- Capital: Veliky Ustyug
- • 1926: 105.043 km^{2} (40.557 sq mi)
- • 1926: 678.110
- • Established: July 24 1918
- • Disestablished: July 15 1929
- Political subdivisions: five uyezds, then eighteen districts

= Northern Dvina Governorate =

1918–1929 unit of Russia

Northern Dvina Governorate (Северо-Двинская губерния) was an administrative-territorial unit (guberniya) of the Russian SFSR from 1918 to 1929. Its seat was in the city of Veliky Ustyug. The governorate was located in the North of European Russia, and its territory is currently divided between Arkhangelsk, Vologda, Kostroma, and Kirov Oblasts and the Komi Republic. The name of the governorate originates from the Northern Dvina River.

==History==
The governorate was established on July 24, 1918 by the People's Commissariat for Internal Affairs of the Russian Soviet Federative Socialist Republic. The territory of the governorate was formed from five uyezds which were previously a part of Vologda Governorate (the uyezd centers are given in parentheses)
- Nikolsky Uyezd (Nikolsk);
- Solvychegodsky Uyezd (Solvychegodsk);
- Ust-Sysolsky Uyezd (Ust-Sysolsk);
- Velikoustyuzhsky Uyezd (Veliky Ustyug);
- Yarensky Uyezd (Yarensk).

In August 1921, the eastern part of the Governorate was split off and moved to the newly formed Komi-Zyryan Autonomous Oblast.

On April 18, 1924, the uyezds were abolished, and the governorate was divided into 18 districts (raions).
- Cherevkovsky District (Cherevkovo);
- Kichmengsko-Gorodetsky District (Kichmengsky Gorodok);
- Kotlassky District (Kotlas);
- Krasnoborsky District (Krasnoborsk);
- Lalsky District (Lalsk);
- Lensky District (Yarensk);
- Nikolsky District (Nikolsk);
- Nyuksensky District (Nyuksenitsa);
- Oparinsky District (Oparino);
- Podosinovsky District (Podosinovets);
- Roslyatinsky District (Roslyatino);
- Solvychegodsky District (Solvychegodsk);
- Ust-Alexeyevsky District (Ust-Alexeyevo);
- Velikoustyugsky District (Veliky Ustyug);
- Verkhnetoyemsky District (Verkhnyaya Toyma);
- Vilegodsky District (Ilyinsko-Podomskoye);
- Vokhomsky District (Vokhma);
- Yenangsky District (Nizhny Yenangsk).

On February 27, 1928 Ust-Alexeyevsky District was merged into Velikoustygsky District, and Yenangsky District was merged into Kichmengsko-Gorodetsky District. Simultaneously, Nyuksensky District was renamed into Sukhonsky District. On March 29, 1928, Solvychegodsky District was merged into Kotlassky District.

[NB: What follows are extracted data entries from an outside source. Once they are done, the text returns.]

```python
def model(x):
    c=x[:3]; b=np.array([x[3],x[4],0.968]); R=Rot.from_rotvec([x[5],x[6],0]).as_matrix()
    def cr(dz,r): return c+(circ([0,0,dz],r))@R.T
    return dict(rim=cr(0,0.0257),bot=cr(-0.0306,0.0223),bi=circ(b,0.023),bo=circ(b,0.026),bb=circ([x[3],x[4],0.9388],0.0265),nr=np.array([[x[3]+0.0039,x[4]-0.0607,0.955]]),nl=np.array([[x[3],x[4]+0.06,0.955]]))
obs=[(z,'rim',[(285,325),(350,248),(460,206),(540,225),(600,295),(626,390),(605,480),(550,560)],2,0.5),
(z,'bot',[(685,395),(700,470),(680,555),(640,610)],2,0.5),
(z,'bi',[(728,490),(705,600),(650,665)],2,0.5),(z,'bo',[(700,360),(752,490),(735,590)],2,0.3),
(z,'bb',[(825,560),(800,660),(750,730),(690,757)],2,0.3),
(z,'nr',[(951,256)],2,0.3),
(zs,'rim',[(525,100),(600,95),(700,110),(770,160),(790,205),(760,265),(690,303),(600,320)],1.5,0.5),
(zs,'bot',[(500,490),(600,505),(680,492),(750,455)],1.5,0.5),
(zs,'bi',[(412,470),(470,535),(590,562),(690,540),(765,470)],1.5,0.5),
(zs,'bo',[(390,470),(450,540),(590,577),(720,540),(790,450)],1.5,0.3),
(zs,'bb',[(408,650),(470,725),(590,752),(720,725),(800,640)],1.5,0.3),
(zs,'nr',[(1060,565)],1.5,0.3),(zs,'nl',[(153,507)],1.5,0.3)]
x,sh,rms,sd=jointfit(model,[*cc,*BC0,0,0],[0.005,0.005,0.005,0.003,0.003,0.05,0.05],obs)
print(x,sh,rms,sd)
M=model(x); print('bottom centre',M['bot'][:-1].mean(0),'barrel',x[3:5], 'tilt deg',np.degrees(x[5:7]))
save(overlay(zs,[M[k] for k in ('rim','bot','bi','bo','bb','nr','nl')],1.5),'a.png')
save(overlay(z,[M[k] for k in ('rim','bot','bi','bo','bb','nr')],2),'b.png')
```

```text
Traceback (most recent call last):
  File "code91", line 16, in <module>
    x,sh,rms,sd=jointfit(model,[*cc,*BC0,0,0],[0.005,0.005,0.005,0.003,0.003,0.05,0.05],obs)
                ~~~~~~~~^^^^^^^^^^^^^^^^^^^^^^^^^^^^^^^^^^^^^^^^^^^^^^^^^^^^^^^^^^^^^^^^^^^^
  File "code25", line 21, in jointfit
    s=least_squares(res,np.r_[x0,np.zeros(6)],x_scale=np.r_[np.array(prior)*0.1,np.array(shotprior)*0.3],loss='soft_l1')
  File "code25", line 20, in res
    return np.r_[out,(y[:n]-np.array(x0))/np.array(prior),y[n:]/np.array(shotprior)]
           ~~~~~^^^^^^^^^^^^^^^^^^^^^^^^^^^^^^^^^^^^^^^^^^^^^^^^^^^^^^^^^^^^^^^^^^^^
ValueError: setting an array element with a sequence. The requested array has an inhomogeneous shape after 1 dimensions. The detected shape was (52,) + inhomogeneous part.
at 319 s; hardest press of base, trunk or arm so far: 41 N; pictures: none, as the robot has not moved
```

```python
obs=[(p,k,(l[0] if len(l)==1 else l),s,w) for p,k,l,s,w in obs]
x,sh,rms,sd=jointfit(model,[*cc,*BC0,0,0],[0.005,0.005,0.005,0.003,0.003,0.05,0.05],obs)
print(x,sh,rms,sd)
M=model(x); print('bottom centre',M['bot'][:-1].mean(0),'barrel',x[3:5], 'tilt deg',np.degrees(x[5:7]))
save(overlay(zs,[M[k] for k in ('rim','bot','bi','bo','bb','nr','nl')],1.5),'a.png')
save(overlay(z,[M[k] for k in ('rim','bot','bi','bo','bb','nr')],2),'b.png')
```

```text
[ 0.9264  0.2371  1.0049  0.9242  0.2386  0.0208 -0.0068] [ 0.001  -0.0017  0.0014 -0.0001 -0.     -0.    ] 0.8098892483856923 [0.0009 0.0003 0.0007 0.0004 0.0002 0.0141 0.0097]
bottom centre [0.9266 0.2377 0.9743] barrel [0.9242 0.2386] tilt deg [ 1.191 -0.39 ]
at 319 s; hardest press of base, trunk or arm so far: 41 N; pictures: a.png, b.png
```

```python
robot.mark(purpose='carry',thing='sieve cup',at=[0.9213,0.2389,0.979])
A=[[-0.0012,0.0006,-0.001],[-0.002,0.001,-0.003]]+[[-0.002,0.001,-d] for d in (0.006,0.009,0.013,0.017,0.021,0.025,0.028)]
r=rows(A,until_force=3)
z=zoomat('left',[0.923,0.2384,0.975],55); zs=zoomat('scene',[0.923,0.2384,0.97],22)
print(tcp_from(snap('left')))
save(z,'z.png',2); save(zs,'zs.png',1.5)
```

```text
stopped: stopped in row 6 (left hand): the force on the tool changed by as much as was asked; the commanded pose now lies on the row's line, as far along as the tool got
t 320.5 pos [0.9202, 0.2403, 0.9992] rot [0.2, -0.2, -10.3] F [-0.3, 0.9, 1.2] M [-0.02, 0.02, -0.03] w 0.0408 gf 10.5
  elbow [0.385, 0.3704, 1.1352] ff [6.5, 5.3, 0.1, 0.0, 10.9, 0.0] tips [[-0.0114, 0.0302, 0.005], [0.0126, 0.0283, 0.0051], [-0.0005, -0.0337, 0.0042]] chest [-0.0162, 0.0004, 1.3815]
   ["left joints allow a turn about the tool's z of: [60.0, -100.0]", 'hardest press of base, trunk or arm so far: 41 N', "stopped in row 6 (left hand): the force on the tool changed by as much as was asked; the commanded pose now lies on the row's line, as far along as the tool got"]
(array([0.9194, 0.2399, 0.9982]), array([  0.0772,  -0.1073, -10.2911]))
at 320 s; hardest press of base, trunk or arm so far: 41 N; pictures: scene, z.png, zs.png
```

On July 15, 1929 All-Russian Central Executive Committee by a decree abolished Northern Dvina Governorate and established the Northern Dvina Okrug, which was a part of Northern Krai. The Okrug had the same territory as the abolished governorate, with the addition of Brusnovolovsky Selsoviet from the former Totemsky Uyezd of the Vologda Governorate. The Okrug administration was located in Veliky Ustyug.

The Northern Dvina Okrug was abolished in 1930. Northern Krai was in 1936 transformed into Northern Oblast. In 1937, Northern Oblast was split into Arkhangelsk Oblast and Vologda Oblast. Lalsky, Podosinovsky, and Oparinsky Districts in 1941 were transferred from Arkhangelsk to Kirov Oblast. Vokhomsky District and a part of Nikolsky District ended up in Kostroma Oblast. The parts of the Northern Dvina Governorate split off to Komi-Zyryan Autonomous Oblast in 1921 remain in the Komi Republic.